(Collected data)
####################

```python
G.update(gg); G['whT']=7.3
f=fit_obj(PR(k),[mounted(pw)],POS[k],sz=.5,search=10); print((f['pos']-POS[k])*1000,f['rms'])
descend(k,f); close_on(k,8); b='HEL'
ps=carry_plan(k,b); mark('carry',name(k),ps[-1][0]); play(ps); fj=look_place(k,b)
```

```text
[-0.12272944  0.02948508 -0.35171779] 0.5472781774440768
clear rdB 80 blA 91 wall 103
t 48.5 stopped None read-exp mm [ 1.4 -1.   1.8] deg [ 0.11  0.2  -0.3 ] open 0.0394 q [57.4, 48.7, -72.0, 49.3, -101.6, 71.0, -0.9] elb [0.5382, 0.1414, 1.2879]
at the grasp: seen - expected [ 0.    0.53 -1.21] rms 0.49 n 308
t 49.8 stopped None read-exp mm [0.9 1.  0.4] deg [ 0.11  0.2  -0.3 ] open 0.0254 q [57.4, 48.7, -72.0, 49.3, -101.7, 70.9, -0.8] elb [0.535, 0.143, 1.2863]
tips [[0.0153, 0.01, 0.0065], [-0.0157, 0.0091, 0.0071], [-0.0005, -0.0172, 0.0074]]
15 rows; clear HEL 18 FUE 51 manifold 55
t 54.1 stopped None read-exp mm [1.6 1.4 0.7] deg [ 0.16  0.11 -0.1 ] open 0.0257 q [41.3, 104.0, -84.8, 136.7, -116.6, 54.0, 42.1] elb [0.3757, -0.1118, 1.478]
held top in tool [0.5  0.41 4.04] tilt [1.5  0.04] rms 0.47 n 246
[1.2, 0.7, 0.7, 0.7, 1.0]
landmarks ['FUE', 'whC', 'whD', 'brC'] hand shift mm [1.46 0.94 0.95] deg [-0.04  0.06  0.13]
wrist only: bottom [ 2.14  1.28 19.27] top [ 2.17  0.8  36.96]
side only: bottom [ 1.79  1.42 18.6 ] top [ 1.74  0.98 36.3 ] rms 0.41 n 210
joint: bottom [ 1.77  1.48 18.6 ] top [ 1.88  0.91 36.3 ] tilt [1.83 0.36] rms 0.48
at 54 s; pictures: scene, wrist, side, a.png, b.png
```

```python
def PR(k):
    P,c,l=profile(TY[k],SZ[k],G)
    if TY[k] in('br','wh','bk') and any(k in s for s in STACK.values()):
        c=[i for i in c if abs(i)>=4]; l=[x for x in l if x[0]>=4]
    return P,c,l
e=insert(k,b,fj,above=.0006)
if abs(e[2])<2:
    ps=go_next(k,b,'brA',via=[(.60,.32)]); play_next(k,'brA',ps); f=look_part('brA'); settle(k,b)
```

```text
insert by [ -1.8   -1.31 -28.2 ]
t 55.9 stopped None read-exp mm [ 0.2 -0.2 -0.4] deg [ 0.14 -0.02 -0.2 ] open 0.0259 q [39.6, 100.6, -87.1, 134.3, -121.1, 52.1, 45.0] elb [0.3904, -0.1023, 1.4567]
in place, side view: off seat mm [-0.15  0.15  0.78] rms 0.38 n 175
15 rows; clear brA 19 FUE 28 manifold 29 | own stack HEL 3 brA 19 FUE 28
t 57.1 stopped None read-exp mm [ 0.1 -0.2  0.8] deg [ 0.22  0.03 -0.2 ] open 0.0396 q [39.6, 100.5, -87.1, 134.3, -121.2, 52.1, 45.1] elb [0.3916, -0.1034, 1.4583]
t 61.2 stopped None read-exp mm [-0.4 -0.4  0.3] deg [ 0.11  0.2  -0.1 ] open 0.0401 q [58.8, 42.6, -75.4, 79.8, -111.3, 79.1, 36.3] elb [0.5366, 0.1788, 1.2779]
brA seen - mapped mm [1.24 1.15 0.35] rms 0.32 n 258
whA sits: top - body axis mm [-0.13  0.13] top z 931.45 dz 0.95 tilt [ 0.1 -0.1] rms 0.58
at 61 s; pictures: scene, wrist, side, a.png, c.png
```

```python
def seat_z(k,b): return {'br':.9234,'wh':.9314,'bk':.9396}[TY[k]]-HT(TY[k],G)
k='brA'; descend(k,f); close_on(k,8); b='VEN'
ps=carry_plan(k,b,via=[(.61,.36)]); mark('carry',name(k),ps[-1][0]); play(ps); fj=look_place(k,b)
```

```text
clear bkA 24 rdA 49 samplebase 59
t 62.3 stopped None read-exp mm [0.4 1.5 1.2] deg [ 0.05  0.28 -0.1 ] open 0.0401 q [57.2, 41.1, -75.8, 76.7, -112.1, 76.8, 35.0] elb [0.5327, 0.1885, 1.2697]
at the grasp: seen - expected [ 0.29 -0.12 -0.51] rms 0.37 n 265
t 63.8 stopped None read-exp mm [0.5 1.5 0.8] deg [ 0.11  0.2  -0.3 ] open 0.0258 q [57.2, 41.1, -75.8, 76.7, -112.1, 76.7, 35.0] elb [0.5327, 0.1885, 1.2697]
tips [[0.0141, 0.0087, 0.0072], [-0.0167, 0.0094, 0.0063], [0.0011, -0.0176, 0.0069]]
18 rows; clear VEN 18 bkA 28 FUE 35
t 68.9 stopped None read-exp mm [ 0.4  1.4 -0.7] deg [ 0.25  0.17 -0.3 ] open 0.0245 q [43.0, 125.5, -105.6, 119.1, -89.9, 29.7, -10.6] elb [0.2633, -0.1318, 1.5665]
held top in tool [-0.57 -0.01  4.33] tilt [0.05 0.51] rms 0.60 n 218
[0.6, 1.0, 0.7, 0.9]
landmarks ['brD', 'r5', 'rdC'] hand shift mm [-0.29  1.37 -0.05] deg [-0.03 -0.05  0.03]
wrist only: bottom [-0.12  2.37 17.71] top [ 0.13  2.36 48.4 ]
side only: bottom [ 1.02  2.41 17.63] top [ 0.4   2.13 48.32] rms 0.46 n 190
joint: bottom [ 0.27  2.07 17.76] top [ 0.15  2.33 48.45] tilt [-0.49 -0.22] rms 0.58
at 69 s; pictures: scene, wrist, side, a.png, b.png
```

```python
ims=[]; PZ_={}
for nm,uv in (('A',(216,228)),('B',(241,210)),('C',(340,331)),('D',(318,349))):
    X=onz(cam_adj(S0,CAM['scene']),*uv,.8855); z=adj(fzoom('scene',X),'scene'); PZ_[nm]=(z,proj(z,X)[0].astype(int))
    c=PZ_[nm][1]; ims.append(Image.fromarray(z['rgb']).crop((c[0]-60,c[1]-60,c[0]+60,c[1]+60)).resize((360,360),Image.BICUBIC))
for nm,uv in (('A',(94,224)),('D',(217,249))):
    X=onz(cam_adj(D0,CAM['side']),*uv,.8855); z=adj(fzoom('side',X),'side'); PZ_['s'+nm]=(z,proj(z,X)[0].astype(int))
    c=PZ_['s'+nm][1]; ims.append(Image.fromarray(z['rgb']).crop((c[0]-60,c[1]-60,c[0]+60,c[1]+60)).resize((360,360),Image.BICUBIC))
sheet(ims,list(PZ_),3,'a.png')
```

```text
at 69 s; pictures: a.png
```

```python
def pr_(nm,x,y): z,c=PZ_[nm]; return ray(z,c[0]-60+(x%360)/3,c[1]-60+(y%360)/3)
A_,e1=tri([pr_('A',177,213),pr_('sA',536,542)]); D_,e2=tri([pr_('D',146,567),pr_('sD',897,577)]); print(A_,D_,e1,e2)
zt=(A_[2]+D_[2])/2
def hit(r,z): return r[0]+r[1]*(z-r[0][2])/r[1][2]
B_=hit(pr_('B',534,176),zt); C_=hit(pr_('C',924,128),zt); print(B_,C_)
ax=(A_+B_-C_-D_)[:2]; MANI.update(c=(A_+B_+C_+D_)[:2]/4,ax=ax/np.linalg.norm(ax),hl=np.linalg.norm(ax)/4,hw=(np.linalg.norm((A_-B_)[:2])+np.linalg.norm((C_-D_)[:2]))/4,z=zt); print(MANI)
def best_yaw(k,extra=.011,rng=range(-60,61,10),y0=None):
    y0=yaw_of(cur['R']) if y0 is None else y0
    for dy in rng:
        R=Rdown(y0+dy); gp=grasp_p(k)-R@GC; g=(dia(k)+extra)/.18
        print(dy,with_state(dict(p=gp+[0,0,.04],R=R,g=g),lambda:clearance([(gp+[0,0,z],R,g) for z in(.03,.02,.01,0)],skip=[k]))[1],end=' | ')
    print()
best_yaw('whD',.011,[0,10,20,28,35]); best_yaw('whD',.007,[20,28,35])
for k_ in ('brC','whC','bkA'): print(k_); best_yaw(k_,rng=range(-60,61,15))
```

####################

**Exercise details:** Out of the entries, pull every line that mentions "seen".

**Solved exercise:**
at the grasp: seen - expected [ 0.    0.53 -1.21] rms 0.49 n 308
brA seen - mapped mm [1.24 1.15 0.35] rms 0.32 n 258
at the grasp: seen - expected [ 0.29 -0.12 -0.51] rms 0.37 n 265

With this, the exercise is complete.